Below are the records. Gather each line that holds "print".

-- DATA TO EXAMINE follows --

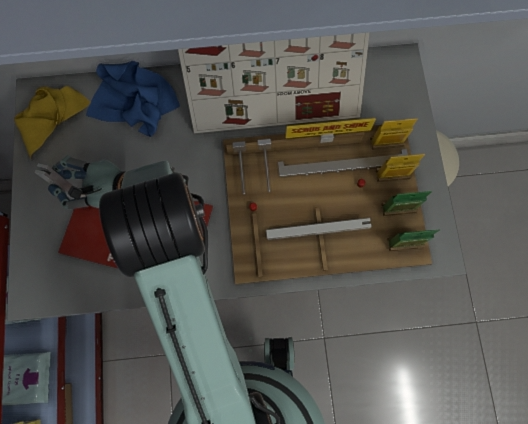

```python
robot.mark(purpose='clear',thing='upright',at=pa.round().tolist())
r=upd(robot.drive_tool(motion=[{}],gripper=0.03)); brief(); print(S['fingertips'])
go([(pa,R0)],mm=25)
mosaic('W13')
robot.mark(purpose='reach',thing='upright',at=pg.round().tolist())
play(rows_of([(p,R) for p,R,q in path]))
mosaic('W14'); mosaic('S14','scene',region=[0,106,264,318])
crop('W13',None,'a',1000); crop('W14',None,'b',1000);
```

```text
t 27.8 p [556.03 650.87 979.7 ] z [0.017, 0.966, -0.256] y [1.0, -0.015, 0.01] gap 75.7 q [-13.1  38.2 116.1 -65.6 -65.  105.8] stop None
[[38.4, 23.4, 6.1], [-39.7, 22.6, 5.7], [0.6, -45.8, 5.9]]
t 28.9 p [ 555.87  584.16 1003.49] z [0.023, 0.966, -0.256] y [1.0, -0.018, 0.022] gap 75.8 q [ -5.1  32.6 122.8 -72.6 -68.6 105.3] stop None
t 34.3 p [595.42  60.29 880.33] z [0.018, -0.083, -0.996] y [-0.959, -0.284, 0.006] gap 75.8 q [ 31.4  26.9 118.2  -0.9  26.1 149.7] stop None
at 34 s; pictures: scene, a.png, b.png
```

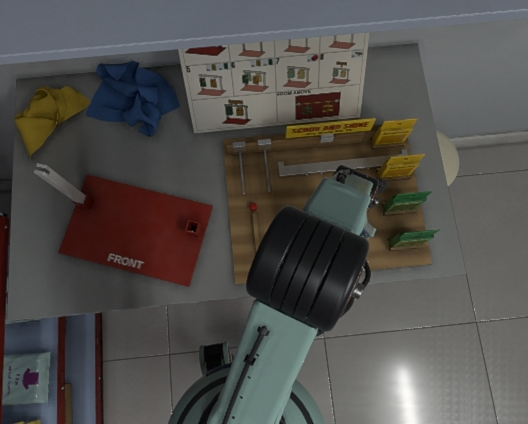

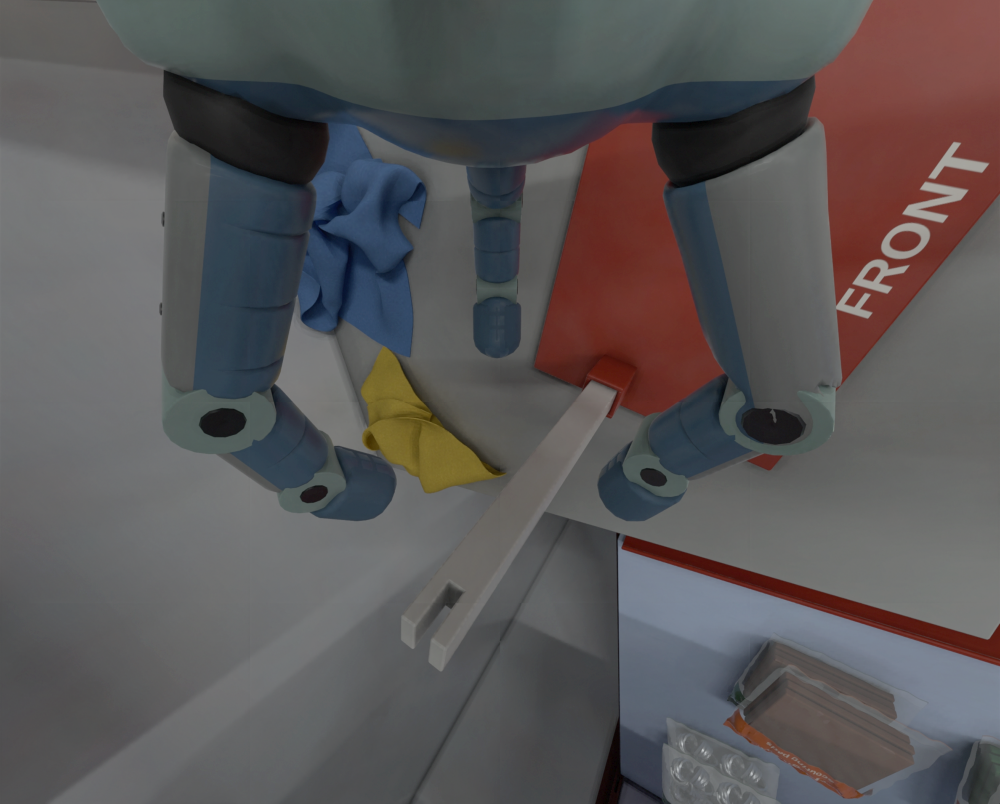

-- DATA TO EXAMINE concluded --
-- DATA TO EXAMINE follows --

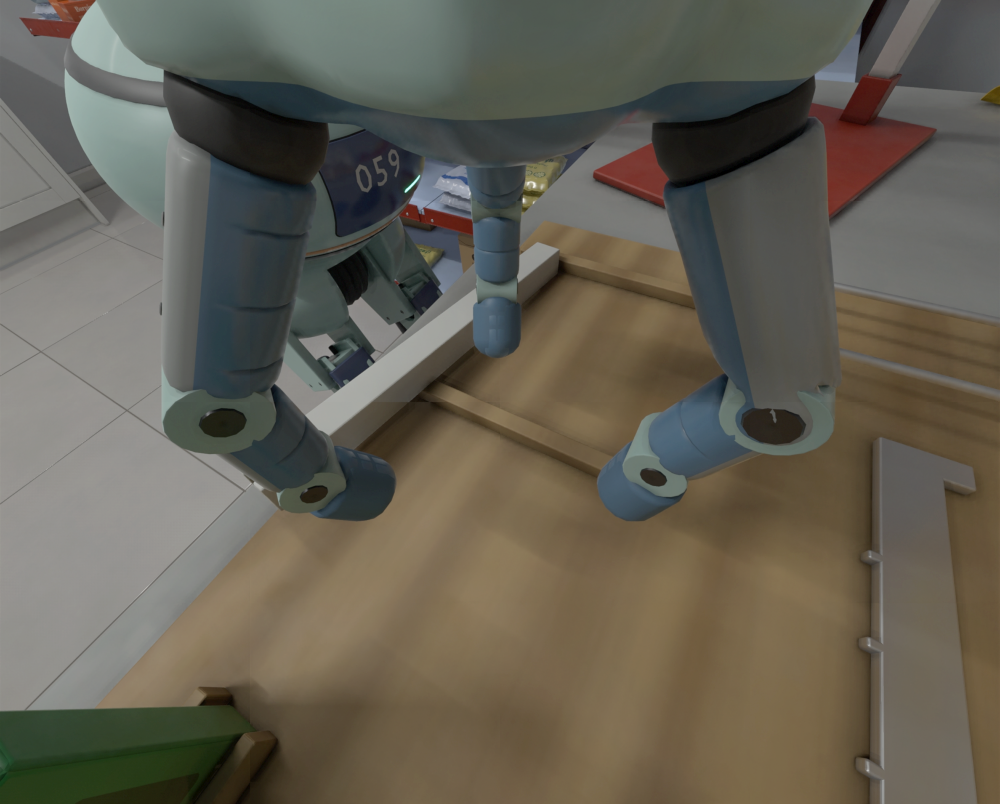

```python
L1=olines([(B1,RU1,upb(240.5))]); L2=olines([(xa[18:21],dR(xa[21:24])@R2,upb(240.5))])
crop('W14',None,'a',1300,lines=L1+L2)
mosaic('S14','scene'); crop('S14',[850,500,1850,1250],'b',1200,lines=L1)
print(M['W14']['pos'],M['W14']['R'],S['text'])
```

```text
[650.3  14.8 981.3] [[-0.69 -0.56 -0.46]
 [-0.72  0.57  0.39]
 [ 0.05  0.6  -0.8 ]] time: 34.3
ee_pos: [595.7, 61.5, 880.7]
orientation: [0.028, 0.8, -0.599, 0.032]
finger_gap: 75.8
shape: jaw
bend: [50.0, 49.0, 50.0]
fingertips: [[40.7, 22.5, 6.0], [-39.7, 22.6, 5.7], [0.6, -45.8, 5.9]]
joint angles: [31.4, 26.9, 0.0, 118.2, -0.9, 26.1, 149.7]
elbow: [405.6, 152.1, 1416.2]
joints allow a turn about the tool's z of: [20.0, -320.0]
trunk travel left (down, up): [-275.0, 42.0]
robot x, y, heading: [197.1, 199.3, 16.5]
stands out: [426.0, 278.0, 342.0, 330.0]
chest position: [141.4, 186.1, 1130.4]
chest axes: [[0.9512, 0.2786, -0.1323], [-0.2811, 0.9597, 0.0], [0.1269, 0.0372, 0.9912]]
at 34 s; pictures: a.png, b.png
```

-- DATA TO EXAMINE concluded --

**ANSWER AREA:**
r=upd(robot.drive_tool(motion=[{}],gripper=0.03)); brief(); print(S['fingertips'])
print(M['W14']['pos'],M['W14']['R'],S['text'])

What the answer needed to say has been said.